Изменить размер шрифта - +

– Я не мог разглядеть его, – задыхаясь, выдавил он наконец. – Я видел только абрис, силуэт, очертание – очень смутное к тому же. Но этого было достаточно, чтобы вообразить весь его облик. Он передвигался на четвереньках, у него была огромная голова, косматая грива. За ним послали, и вскоре он появился вместе с Марией Куадрадо. Он прочел бумагу. Это была диспозиция предстоящего штурма.

Пока звучный, мелодичный, самый обыкновенный голос перечислял порядок выдвижения колонн, место каждого полка перед атакой, дистанции в цепи, условные сигналы, репортер сидел, снедаемый мучительным страхом и тоскою: Карлик и Журема все не возвращались. Леон еще не успел дочитать до конца, когда во исполнение первого пункта диспозиции началась артиллерийская подготовка.

– Теперь-то я знаю, что по городу били всего девять орудий, а больше шестнадцати одновременно не стреляло никогда. Но в ту ночь мне казалось, что их тысячи, что все звезды обрушились нам на голову.

От обстрела арсенал ходил ходуном, содрогались консоли, прыгала тяжелая доска прилавка; слышались грохот и треск падающих домов и кровель, взрывы, крики, а в короткие промежутки между залпами, как обычно, плачущие детские голоса. «Началось», – сказал кто-то из мятежников. Они выглянули наружу, вернулись и предупредили Леона и Марию, что им сейчас в Святилище пути нет – все в огне. Женщина заупрямилась. Жоан Большой принялся уговаривать ее, чтобы повременила: чуть только стихнет стрельба, он само лично придет за ней и за Леоном. Жагунсо ушли, а репортер понял, что Журема и Карлик – если они вообще живы – не смогут выбраться из Раншо-до-Вигарио. Еще он понял, что надвигавшийся ужас ему предстоит пережить в обществе святой и четвероногого уродца.

– Над чем вы смеетесь? – спросил барон.

– Да так, глупости, не стоит и рассказывать, – пробормотал репортер. Мысли его были где-то далеко, но вот он вскинул глаза и воскликнул:-Канудос очень сильно переменил мое отношение к истории, к нашей с вами стране, к людям. Но сильней всего – к себе самому.

– Судя по вашему тону, не в лучшую сторону, – заметил барон.

– Да, вы правы, – прошептал репортер. – Благодаря Канудосу я стал относиться к себе как нельзя хуже.

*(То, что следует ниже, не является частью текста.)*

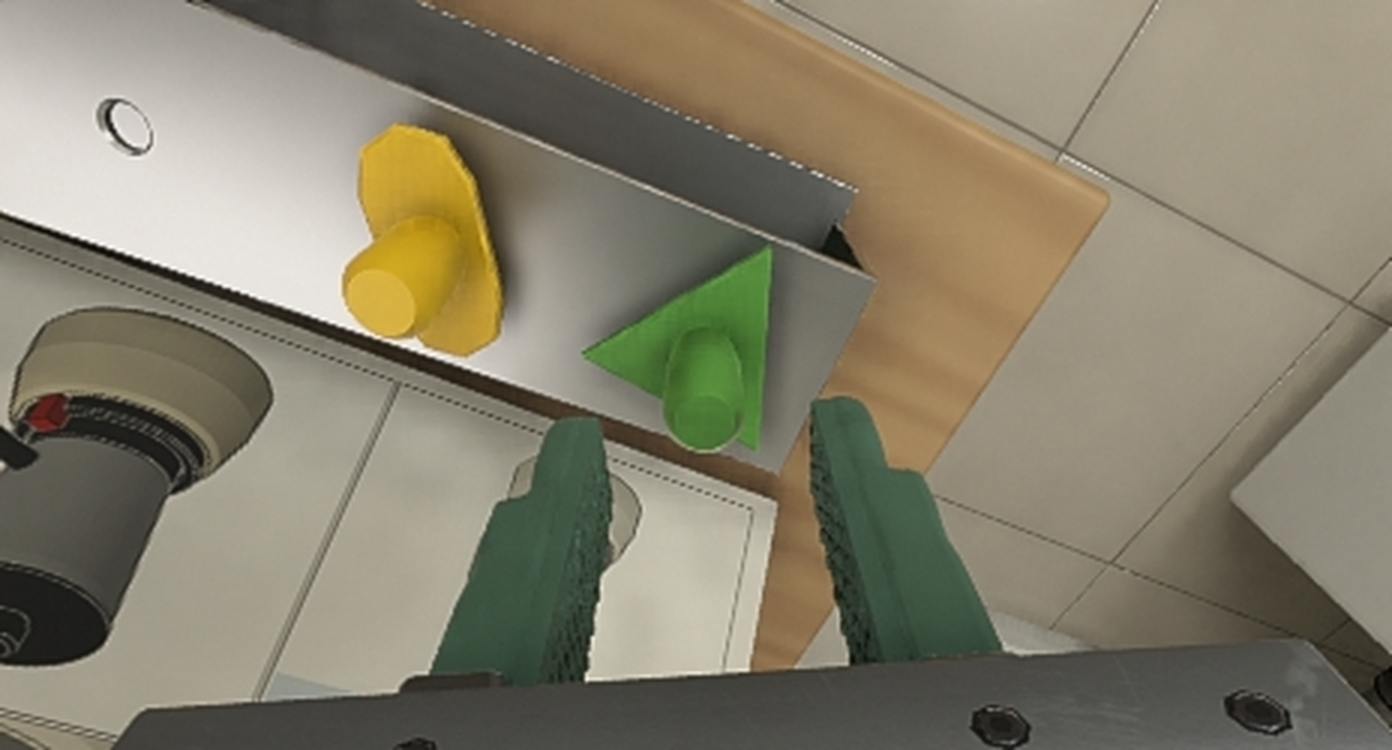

Не это ли произошло и с ним, с бароном де Каньябравой? Не налетел ли и на него какой-то вихрь, перевернувший всю его жизнь, заставивший отказаться от прежних привычек и расстаться с выношенными идеями? Не развеял ли его мечты, не похоронил ли иллюзии? Сердце его сжалось и оледенело, когда он представил себе, как в своем будуаре на втором этаже полулежит в качалке Эстела, а Себастьяна, сидя у нее в ногах, читает ей вслух главы любимых романов, или причесывает ее, или заводит австрийский музыкальный ящик; он снова увидел отрешенное, замкнутое, загадочное лицо той, которая когда-то была для него воплощением женской прелести, жизнерадостности, веселья, изящества, той, кто был ему дороже всего на свете. Усилием воли отогнав этот образ, он сказал первое, что пришло в голову:

– Вы упомянули Антонио Виланову? Это торговец, не правда ли? На редкость был жаден до денег и расчетлив. Я прекрасно знал и его, и Онорио. Они поставляли мне кое-какие товары. Он тоже стал святым?

– Ничего другого ему не оставалось, – снова раскатился саркастический хохот репортера. – В Канудосе особенно не поторгуешь: там не ходят республиканские деньги – это деньги Антихриста, деньги Сатаны, деньги безбожников, протестантов и масонов. Разве вы не знаете, что именно по этой причине жагунсо отбирали у солдат оружие, но не выворачивали у них карманы?

«Так, может быть, френолог не так уж ошибался? – подумал барон. – Может быть, он в безумии своем что-то угадал в безумии Канудоса?»

– Он не крестился, не молился, не бил себя в грудь, – продолжал репортер.